Their host did not look impressed, if anything he looked distracted, like they were holding him up from dinner. "Payment in gold is acceptable, though if you wish to set up a breeding farm I caution in being careful who you staff it with. There are still all manner of subversive elements looking to set up in isolated places."

"Securing the site is not a concern," Nuri glanced towards her guard. To his credit the former sellsword knew how to scowl and look menacing without calling undue attention to himself. Then again, he probably had not always been a commander.

"While I do not doubt the competence of so well-guarded an individual in all regards, I feel I must insist on knowing just where you hail from before addressing the matter of more unique specimens."

What the Hells did he...? Had the bastard tried to read their minds and hit the wards? Nuri had to remind herself firmly that it was not yet time to set the whole wretched place on fire. One more confirmation of Far Realm incursion she supposed, since those powers were particularly adept at the reading of minds.

Still, since he had distrusted her enough to try to probe her mind that meant she would need a more detailed story, perhaps more detailed than was worth coming up with on the spot.
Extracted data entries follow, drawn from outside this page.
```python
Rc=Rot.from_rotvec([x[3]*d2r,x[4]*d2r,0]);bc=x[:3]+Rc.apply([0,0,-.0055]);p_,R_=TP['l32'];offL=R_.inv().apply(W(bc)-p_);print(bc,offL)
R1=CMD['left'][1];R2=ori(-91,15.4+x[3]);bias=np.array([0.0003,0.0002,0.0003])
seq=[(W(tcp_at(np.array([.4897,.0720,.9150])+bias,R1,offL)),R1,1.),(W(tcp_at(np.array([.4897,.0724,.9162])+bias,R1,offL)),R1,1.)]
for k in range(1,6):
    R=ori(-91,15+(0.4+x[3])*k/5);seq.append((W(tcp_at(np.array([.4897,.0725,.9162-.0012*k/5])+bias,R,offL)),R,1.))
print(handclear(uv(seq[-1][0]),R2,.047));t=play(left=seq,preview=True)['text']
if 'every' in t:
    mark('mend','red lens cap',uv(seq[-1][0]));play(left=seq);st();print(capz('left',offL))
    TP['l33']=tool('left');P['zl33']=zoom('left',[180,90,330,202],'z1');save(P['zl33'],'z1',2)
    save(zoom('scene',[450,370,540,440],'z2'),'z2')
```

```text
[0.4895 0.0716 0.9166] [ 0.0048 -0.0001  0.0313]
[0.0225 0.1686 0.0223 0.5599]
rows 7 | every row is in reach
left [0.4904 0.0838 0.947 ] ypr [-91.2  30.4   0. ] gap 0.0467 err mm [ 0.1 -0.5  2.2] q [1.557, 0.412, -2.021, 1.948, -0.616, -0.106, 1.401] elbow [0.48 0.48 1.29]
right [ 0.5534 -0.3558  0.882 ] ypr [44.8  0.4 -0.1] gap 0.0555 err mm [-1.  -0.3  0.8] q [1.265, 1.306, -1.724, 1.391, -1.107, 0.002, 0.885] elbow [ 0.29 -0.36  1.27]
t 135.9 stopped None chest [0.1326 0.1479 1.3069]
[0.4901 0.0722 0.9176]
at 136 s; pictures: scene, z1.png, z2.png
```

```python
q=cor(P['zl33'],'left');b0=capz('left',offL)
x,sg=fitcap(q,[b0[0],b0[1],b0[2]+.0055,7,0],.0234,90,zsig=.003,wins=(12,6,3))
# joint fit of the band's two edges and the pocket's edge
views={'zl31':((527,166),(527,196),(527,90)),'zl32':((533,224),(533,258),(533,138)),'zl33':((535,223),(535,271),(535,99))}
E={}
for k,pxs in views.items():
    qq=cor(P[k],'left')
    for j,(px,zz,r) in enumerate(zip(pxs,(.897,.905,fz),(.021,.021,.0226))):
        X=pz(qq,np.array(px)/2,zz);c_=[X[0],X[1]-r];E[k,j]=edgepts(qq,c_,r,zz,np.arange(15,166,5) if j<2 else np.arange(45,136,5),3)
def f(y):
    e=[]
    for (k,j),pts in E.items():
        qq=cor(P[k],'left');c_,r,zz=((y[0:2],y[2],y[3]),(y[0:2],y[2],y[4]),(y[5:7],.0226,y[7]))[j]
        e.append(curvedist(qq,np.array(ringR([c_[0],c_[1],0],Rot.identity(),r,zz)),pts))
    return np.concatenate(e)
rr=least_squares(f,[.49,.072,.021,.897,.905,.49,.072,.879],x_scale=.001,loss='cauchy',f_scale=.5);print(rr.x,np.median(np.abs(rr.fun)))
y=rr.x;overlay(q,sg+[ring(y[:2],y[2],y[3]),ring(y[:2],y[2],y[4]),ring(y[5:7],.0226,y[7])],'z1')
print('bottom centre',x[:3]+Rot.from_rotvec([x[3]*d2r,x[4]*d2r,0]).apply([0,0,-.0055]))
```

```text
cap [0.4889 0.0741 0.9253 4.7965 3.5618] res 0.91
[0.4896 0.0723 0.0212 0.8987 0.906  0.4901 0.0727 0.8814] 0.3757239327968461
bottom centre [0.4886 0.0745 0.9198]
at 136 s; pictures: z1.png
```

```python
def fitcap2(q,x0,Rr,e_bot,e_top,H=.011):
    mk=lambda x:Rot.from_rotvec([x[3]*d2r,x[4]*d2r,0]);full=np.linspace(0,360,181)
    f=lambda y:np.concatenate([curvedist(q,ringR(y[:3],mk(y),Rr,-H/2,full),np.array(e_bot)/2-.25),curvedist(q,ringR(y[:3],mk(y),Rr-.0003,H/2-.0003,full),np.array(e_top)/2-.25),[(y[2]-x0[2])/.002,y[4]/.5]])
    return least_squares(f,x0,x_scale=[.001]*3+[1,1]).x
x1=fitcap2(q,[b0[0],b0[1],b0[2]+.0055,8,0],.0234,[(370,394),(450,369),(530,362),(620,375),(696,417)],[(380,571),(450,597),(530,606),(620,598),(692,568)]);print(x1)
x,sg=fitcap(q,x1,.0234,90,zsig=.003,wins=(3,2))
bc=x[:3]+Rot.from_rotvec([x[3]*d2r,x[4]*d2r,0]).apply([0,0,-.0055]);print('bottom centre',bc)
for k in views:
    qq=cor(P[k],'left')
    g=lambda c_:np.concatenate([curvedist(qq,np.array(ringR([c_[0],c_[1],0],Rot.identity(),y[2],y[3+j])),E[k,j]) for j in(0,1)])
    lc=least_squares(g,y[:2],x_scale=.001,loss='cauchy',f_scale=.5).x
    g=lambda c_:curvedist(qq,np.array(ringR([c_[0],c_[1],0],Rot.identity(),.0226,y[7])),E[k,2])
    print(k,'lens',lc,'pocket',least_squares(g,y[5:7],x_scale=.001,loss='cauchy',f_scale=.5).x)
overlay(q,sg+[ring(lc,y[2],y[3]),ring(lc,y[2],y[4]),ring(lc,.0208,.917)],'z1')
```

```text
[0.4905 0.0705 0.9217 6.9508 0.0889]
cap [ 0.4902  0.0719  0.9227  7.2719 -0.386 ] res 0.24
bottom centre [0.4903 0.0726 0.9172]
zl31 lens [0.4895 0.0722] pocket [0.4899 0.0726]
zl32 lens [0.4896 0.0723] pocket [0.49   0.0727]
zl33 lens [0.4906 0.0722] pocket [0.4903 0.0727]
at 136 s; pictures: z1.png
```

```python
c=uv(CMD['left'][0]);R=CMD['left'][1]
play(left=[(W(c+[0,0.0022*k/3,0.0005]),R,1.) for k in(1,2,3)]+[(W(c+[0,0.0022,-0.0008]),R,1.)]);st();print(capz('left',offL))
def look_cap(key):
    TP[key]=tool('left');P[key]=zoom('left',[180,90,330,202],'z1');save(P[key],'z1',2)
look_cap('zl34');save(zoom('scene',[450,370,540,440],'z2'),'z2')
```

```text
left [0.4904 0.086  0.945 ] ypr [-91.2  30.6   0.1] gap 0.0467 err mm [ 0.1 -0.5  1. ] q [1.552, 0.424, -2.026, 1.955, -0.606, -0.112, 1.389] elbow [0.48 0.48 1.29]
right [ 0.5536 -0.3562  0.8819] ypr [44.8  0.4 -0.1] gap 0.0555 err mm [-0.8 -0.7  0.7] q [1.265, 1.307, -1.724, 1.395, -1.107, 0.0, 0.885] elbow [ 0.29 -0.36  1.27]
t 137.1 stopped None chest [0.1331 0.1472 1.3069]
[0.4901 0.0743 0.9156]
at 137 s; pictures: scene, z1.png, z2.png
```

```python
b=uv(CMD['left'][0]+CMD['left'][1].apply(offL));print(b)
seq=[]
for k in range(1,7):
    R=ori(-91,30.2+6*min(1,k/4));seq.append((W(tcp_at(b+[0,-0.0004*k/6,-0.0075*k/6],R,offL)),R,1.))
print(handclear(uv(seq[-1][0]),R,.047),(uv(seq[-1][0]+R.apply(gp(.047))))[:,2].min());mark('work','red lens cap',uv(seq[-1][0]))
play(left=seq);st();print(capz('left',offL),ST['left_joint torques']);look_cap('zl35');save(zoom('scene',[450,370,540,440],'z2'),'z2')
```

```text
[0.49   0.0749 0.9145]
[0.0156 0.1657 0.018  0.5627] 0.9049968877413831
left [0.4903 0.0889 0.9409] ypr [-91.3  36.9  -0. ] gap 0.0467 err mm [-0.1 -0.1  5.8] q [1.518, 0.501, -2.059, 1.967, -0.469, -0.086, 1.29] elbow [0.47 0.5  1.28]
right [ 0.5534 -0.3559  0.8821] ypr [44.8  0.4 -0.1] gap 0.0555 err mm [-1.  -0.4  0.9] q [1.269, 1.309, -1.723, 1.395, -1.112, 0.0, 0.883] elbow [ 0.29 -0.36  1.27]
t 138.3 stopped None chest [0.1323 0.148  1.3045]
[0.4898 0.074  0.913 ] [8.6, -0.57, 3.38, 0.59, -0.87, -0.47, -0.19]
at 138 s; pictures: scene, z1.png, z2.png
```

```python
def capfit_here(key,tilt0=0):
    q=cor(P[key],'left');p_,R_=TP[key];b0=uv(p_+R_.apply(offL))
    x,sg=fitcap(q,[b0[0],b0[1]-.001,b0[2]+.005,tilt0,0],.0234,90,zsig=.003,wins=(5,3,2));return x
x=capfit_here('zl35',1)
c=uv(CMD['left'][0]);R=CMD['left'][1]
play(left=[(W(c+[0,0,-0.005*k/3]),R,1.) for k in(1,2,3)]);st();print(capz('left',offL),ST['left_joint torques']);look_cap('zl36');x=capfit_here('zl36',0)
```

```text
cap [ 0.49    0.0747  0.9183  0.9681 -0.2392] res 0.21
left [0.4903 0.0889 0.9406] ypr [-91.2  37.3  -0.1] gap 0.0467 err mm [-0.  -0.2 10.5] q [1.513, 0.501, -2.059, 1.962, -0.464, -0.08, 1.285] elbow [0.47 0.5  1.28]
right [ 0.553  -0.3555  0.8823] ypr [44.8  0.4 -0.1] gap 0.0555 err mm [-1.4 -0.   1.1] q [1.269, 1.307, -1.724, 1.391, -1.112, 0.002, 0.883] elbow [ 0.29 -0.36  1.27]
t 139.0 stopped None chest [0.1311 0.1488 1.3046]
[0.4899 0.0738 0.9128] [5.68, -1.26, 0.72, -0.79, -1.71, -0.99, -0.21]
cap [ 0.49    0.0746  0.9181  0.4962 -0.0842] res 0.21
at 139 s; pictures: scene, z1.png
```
She could just show her very real offense and pretend to take her business elsewhere.

What doe Nuri do?

[] 'Relent' and explain precisely who she works for
-[] A Rakshasa researcher with an interest in soul lore
-[] An Efreeti lord with particular taste in 'pets'
-[] A Shaitan lord slave trader

[] Storm out and hope Xor and Kira are having better luck

[] Write in


OOC: It's been a while since I ran a full social challenge, unfortunately for her Nuri is not exactly a social focused build, more of an all rounder, and the rolls did not fall in her favor.